THIS NOTICE DESCRIBES HOW HEALTH INFORMATION ABOUT YOU MAY BE USED AND DISCLOSED AND HOW YOU CAN GET ACCESS TO THIS INFORMATION. PLEASE REVIEW IT CAREFULLY.

Your privacy is a high priority for us and it will be treated with the highest degree of confidentiality. This Notice applies to all information and records related to your care that we have received or created. It extends to information received or created by our employees, staff, volunteers, physicians and health care personnel. This Notice informs you about the possible uses and disclosures of your protected health information. It also describes your rights and obligations regarding your protected health information.

In order for us to be able to provide you with the best service and care, we need to receive protected health information from you. However, we want to emphasize that we are committed to maintaining the privacy of this information in accordance with state and federal laws.
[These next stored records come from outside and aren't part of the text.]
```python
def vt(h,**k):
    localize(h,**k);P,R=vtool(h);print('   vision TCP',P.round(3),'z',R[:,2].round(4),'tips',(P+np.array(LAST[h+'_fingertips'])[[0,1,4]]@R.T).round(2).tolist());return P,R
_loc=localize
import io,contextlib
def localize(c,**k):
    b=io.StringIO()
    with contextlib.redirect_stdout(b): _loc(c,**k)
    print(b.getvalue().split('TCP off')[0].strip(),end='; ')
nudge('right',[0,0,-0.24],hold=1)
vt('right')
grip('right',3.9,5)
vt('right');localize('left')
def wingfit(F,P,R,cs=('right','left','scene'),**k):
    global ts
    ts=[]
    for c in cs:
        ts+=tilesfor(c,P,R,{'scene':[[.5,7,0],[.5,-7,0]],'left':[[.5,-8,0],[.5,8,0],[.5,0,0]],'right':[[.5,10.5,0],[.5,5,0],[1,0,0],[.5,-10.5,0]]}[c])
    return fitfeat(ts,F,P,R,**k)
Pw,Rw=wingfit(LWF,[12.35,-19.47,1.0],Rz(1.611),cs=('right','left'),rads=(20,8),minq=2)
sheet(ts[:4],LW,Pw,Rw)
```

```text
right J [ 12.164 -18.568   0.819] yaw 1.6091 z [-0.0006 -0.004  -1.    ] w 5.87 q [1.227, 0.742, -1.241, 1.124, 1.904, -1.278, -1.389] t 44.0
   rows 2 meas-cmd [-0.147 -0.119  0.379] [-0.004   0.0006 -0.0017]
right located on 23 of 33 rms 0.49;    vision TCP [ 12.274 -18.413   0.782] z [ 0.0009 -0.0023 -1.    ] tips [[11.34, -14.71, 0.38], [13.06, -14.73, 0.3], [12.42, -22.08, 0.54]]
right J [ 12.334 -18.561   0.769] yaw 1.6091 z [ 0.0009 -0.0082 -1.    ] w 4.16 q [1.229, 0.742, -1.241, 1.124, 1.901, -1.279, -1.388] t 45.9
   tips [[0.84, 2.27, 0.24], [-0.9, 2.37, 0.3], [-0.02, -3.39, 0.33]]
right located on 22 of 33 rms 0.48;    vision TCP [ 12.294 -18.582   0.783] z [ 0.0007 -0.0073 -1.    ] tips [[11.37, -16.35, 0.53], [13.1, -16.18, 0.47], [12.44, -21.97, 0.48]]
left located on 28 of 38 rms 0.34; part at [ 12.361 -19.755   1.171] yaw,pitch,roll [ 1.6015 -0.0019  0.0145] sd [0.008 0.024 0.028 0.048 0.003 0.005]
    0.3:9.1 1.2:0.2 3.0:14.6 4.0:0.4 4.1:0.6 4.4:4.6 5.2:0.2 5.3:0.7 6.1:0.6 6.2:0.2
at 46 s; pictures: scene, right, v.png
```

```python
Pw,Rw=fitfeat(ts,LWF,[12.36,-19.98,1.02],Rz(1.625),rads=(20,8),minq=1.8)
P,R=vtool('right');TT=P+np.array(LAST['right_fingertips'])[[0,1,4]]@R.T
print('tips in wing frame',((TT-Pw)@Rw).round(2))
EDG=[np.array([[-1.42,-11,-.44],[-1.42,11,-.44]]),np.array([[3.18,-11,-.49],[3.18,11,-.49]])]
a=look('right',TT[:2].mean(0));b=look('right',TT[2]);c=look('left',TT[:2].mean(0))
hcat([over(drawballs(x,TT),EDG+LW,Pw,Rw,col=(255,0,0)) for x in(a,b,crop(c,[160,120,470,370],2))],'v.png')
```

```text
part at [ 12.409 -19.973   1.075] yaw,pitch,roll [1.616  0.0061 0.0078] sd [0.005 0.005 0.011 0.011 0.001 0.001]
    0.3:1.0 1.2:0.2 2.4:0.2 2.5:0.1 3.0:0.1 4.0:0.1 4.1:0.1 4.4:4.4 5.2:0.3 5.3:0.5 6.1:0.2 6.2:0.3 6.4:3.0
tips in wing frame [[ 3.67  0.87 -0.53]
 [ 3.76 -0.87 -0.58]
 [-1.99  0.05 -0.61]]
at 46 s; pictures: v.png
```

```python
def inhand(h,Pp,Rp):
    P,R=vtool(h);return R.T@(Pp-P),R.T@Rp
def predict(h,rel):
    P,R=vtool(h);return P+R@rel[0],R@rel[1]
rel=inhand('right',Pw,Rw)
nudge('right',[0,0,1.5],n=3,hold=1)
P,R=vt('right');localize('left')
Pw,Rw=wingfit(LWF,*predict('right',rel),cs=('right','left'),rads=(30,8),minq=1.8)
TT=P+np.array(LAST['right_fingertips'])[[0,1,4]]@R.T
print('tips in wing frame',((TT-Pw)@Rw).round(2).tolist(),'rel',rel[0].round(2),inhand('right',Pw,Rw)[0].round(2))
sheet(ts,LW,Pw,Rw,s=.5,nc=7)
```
We are required by law to:

  • Maintain the privacy of your protected health information.
  • Provide to you this detailed Notice of our legal duties and privacy practices relating to your protected health information.
  • Abide by the terms of the Notice that is currently in effect. We reserve the right to change the terms of this Notice and make the new Notice provisions effective for all protected health information that the facility maintains.

PROTECTED HEALTH INFORMATION:

While receiving care from the facility, information regarding your healthcare history, treatment and payment for your health care may be originated and/or received by us. State and federal law protects information that can be used to identify you and which relates to your health care or your payment for health care. This is your protected health information.

COLLECTING INFORMATION:

We collect protected information about you to help us provide the best service, assistance and care, to provide billing services and to fulfill legal and regulatory requirements. The type of information the facility may receive from you varies according to the assistance and care that you may need.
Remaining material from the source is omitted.